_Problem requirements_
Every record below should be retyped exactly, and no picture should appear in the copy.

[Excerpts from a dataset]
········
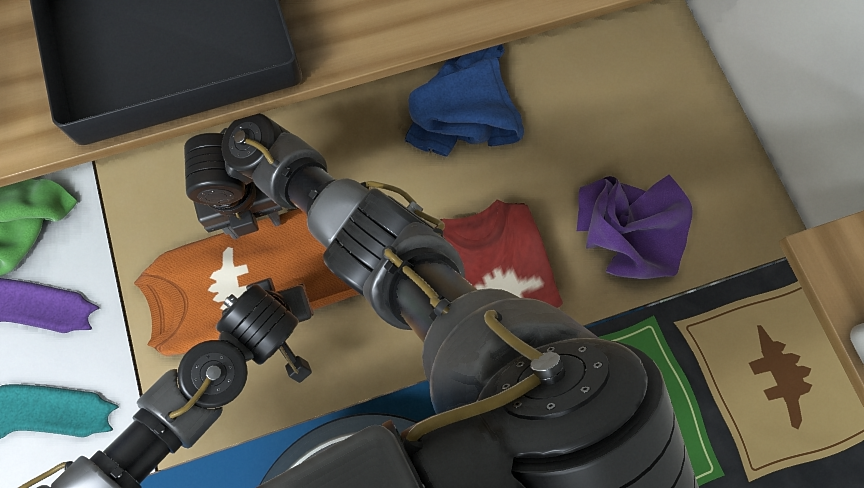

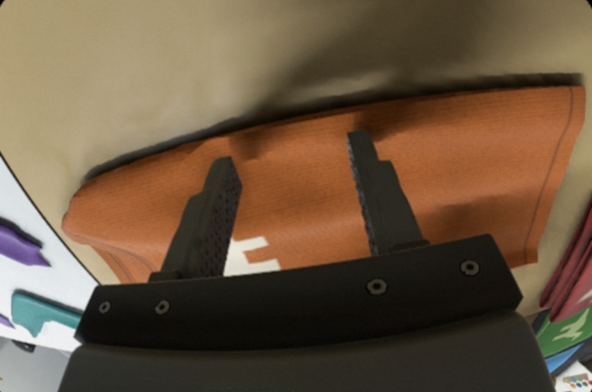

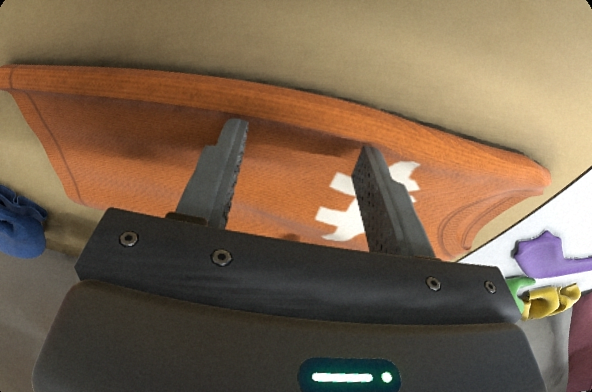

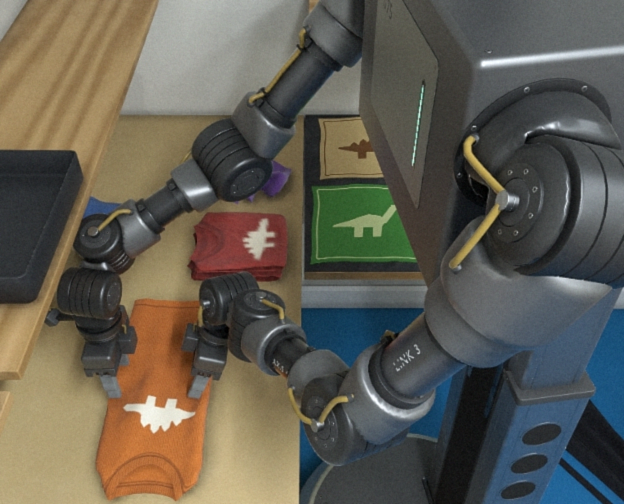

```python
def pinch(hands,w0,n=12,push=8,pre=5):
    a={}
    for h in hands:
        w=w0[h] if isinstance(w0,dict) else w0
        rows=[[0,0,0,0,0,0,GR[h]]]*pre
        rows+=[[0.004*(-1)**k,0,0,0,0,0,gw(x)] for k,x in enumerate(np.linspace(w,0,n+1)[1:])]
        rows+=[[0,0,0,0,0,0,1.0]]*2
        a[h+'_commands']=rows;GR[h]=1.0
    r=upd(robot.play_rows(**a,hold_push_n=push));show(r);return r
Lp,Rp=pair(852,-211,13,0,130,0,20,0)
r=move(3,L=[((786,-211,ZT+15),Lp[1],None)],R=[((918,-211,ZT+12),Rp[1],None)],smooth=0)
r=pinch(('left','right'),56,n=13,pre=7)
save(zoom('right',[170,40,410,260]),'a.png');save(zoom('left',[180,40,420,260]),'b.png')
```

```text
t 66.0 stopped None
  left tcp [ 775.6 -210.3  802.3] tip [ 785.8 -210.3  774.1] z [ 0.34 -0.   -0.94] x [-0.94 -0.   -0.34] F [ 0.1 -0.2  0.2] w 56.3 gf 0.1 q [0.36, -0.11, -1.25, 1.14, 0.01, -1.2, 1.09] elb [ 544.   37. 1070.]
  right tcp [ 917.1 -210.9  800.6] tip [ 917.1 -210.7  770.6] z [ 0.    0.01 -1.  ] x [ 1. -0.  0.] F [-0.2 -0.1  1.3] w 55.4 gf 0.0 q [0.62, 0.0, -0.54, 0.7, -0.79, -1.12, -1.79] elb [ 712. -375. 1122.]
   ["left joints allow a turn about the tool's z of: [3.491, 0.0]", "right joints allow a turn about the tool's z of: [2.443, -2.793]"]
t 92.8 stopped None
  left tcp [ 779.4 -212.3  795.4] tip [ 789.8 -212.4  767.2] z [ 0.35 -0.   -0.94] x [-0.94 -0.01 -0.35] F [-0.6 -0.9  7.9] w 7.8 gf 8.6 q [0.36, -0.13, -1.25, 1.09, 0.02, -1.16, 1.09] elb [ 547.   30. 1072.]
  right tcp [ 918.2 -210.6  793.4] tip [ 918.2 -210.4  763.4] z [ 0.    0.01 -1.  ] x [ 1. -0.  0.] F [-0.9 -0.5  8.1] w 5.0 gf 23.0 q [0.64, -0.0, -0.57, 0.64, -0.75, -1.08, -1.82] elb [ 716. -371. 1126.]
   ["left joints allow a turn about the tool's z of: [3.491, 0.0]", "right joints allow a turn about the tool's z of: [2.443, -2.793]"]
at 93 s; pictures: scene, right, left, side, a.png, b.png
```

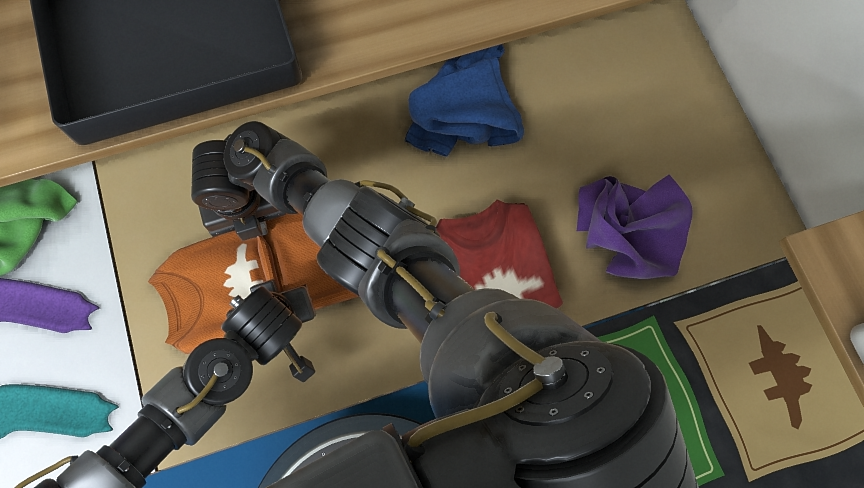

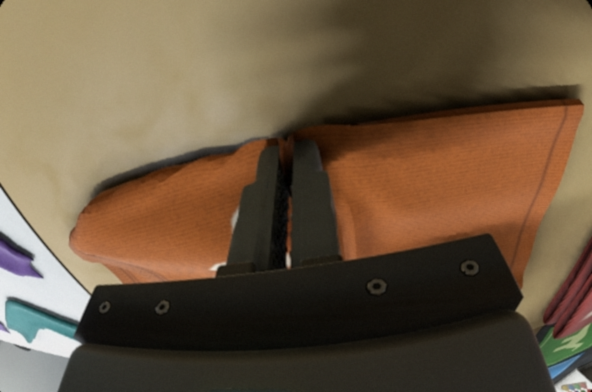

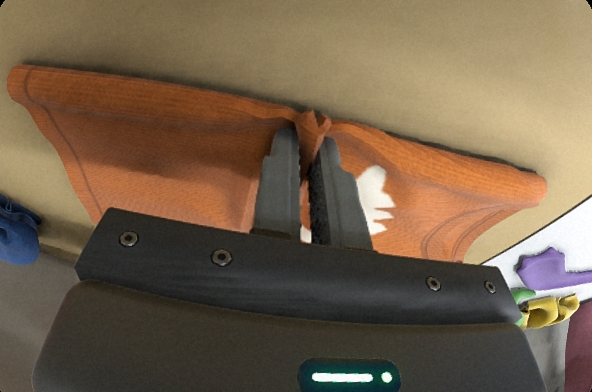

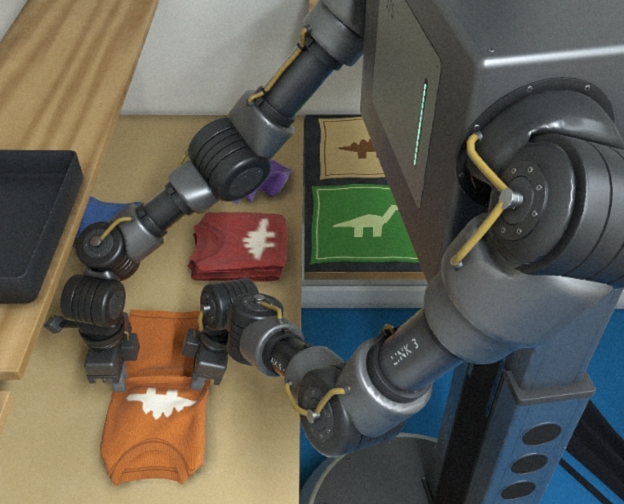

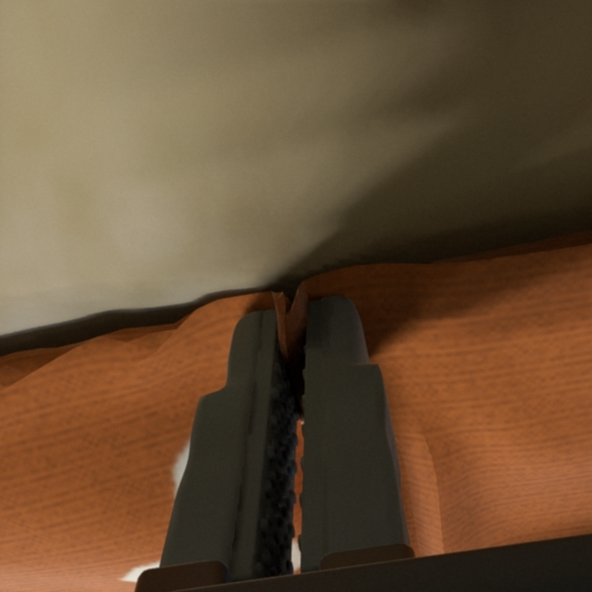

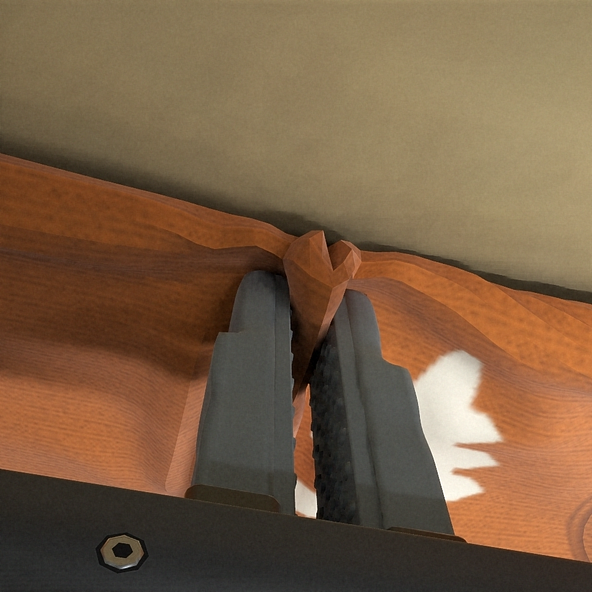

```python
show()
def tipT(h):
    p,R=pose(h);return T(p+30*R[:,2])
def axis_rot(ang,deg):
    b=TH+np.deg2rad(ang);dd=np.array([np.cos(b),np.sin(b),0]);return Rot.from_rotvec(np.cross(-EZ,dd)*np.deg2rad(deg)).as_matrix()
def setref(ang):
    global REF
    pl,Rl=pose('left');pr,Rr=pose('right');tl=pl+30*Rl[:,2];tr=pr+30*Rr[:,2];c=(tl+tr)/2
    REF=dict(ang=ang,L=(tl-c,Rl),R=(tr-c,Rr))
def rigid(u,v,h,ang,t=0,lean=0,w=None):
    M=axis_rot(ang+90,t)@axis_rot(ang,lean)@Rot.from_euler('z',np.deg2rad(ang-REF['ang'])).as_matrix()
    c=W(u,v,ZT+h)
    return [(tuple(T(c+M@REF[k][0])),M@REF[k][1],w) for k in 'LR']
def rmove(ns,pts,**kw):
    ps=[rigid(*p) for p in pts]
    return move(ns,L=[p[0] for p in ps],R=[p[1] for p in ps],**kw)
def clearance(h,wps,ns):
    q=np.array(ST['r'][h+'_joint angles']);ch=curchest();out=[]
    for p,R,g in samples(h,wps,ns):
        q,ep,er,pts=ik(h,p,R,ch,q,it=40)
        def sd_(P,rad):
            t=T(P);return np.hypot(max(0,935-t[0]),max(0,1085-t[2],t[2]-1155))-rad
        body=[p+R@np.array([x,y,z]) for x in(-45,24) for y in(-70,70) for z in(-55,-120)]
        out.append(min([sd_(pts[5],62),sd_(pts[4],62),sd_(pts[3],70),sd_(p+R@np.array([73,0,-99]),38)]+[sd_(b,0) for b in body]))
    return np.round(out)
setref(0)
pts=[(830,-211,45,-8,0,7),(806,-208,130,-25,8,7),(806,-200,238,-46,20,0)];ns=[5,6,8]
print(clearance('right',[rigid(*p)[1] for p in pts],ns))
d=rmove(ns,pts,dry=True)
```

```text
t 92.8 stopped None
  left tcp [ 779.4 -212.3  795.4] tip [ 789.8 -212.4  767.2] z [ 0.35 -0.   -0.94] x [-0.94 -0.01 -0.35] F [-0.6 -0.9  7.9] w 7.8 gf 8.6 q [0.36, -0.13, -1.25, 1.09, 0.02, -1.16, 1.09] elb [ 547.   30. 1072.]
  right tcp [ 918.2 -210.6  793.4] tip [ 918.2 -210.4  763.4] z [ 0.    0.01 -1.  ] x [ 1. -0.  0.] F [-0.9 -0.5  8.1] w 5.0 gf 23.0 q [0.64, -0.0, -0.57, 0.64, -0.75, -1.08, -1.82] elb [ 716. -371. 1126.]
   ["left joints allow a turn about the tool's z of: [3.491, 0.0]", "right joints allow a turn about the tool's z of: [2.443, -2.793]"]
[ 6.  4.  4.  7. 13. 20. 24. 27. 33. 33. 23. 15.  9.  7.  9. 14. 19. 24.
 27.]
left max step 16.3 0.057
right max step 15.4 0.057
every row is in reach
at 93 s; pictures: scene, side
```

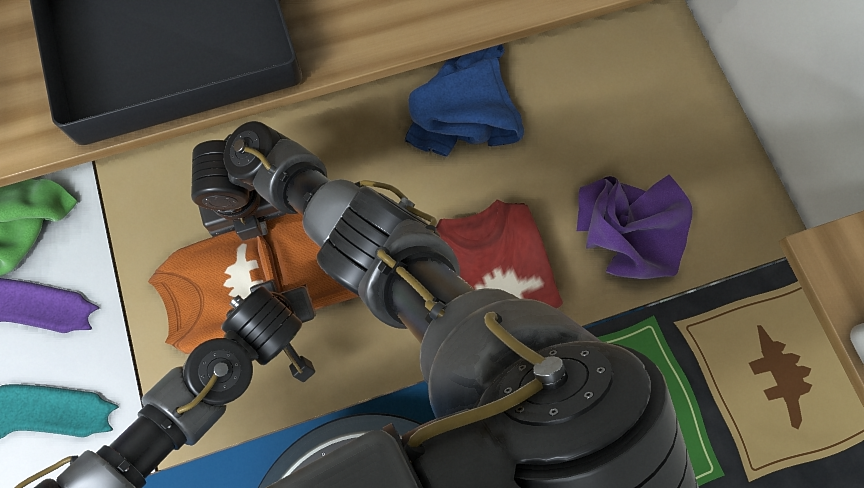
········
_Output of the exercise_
```python
def pinch(hands,w0,n=12,push=8,pre=5):
    a={}
    for h in hands:
        w=w0[h] if isinstance(w0,dict) else w0
        rows=[[0,0,0,0,0,0,GR[h]]]*pre
        rows+=[[0.004*(-1)**k,0,0,0,0,0,gw(x)] for k,x in enumerate(np.linspace(w,0,n+1)[1:])]
        rows+=[[0,0,0,0,0,0,1.0]]*2
        a[h+'_commands']=rows;GR[h]=1.0
    r=upd(robot.play_rows(**a,hold_push_n=push));show(r);return r
Lp,Rp=pair(852,-211,13,0,130,0,20,0)
r=move(3,L=[((786,-211,ZT+15),Lp[1],None)],R=[((918,-211,ZT+12),Rp[1],None)],smooth=0)
r=pinch(('left','right'),56,n=13,pre=7)
save(zoom('right',[170,40,410,260]),'a.png');save(zoom('left',[180,40,420,260]),'b.png')
```

```text
t 66.0 stopped None
  left tcp [ 775.6 -210.3  802.3] tip [ 785.8 -210.3  774.1] z [ 0.34 -0.   -0.94] x [-0.94 -0.   -0.34] F [ 0.1 -0.2  0.2] w 56.3 gf 0.1 q [0.36, -0.11, -1.25, 1.14, 0.01, -1.2, 1.09] elb [ 544.   37. 1070.]
  right tcp [ 917.1 -210.9  800.6] tip [ 917.1 -210.7  770.6] z [ 0.    0.01 -1.  ] x [ 1. -0.  0.] F [-0.2 -0.1  1.3] w 55.4 gf 0.0 q [0.62, 0.0, -0.54, 0.7, -0.79, -1.12, -1.79] elb [ 712. -375. 1122.]
   ["left joints allow a turn about the tool's z of: [3.491, 0.0]", "right joints allow a turn about the tool's z of: [2.443, -2.793]"]
t 92.8 stopped None
  left tcp [ 779.4 -212.3  795.4] tip [ 789.8 -212.4  767.2] z [ 0.35 -0.   -0.94] x [-0.94 -0.01 -0.35] F [-0.6 -0.9  7.9] w 7.8 gf 8.6 q [0.36, -0.13, -1.25, 1.09, 0.02, -1.16, 1.09] elb [ 547.   30. 1072.]
  right tcp [ 918.2 -210.6  793.4] tip [ 918.2 -210.4  763.4] z [ 0.    0.01 -1.  ] x [ 1. -0.  0.] F [-0.9 -0.5  8.1] w 5.0 gf 23.0 q [0.64, -0.0, -0.57, 0.64, -0.75, -1.08, -1.82] elb [ 716. -371. 1126.]
   ["left joints allow a turn about the tool's z of: [3.491, 0.0]", "right joints allow a turn about the tool's z of: [2.443, -2.793]"]
at 93 s; pictures: scene, right, left, side, a.png, b.png
```







```python
show()
def tipT(h):
    p,R=pose(h);return T(p+30*R[:,2])
def axis_rot(ang,deg):
    b=TH+np.deg2rad(ang);dd=np.array([np.cos(b),np.sin(b),0]);return Rot.from_rotvec(np.cross(-EZ,dd)*np.deg2rad(deg)).as_matrix()
def setref(ang):
    global REF
    pl,Rl=pose('left');pr,Rr=pose('right');tl=pl+30*Rl[:,2];tr=pr+30*Rr[:,2];c=(tl+tr)/2
    REF=dict(ang=ang,L=(tl-c,Rl),R=(tr-c,Rr))
def rigid(u,v,h,ang,t=0,lean=0,w=None):
    M=axis_rot(ang+90,t)@axis_rot(ang,lean)@Rot.from_euler('z',np.deg2rad(ang-REF['ang'])).as_matrix()
    c=W(u,v,ZT+h)
    return [(tuple(T(c+M@REF[k][0])),M@REF[k][1],w) for k in 'LR']
def rmove(ns,pts,**kw):
    ps=[rigid(*p) for p in pts]
    return move(ns,L=[p[0] for p in ps],R=[p[1] for p in ps],**kw)
def clearance(h,wps,ns):
    q=np.array(ST['r'][h+'_joint angles']);ch=curchest();out=[]
    for p,R,g in samples(h,wps,ns):
        q,ep,er,pts=ik(h,p,R,ch,q,it=40)
        def sd_(P,rad):
            t=T(P);return np.hypot(max(0,935-t[0]),max(0,1085-t[2],t[2]-1155))-rad
        body=[p+R@np.array([x,y,z]) for x in(-45,24) for y in(-70,70) for z in(-55,-120)]
        out.append(min([sd_(pts[5],62),sd_(pts[4],62),sd_(pts[3],70),sd_(p+R@np.array([73,0,-99]),38)]+[sd_(b,0) for b in body]))
    return np.round(out)
setref(0)
pts=[(830,-211,45,-8,0,7),(806,-208,130,-25,8,7),(806,-200,238,-46,20,0)];ns=[5,6,8]
print(clearance('right',[rigid(*p)[1] for p in pts],ns))
d=rmove(ns,pts,dry=True)
```

```text
t 92.8 stopped None
  left tcp [ 779.4 -212.3  795.4] tip [ 789.8 -212.4  767.2] z [ 0.35 -0.   -0.94] x [-0.94 -0.01 -0.35] F [-0.6 -0.9  7.9] w 7.8 gf 8.6 q [0.36, -0.13, -1.25, 1.09, 0.02, -1.16, 1.09] elb [ 547.   30. 1072.]
  right tcp [ 918.2 -210.6  793.4] tip [ 918.2 -210.4  763.4] z [ 0.    0.01 -1.  ] x [ 1. -0.  0.] F [-0.9 -0.5  8.1] w 5.0 gf 23.0 q [0.64, -0.0, -0.57, 0.64, -0.75, -1.08, -1.82] elb [ 716. -371. 1126.]
   ["left joints allow a turn about the tool's z of: [3.491, 0.0]", "right joints allow a turn about the tool's z of: [2.443, -2.793]"]
[ 6.  4.  4.  7. 13. 20. 24. 27. 33. 33. 23. 15.  9.  7.  9. 14. 19. 24.
 27.]
left max step 16.3 0.057
right max step 15.4 0.057
every row is in reach
at 93 s; pictures: scene, side
```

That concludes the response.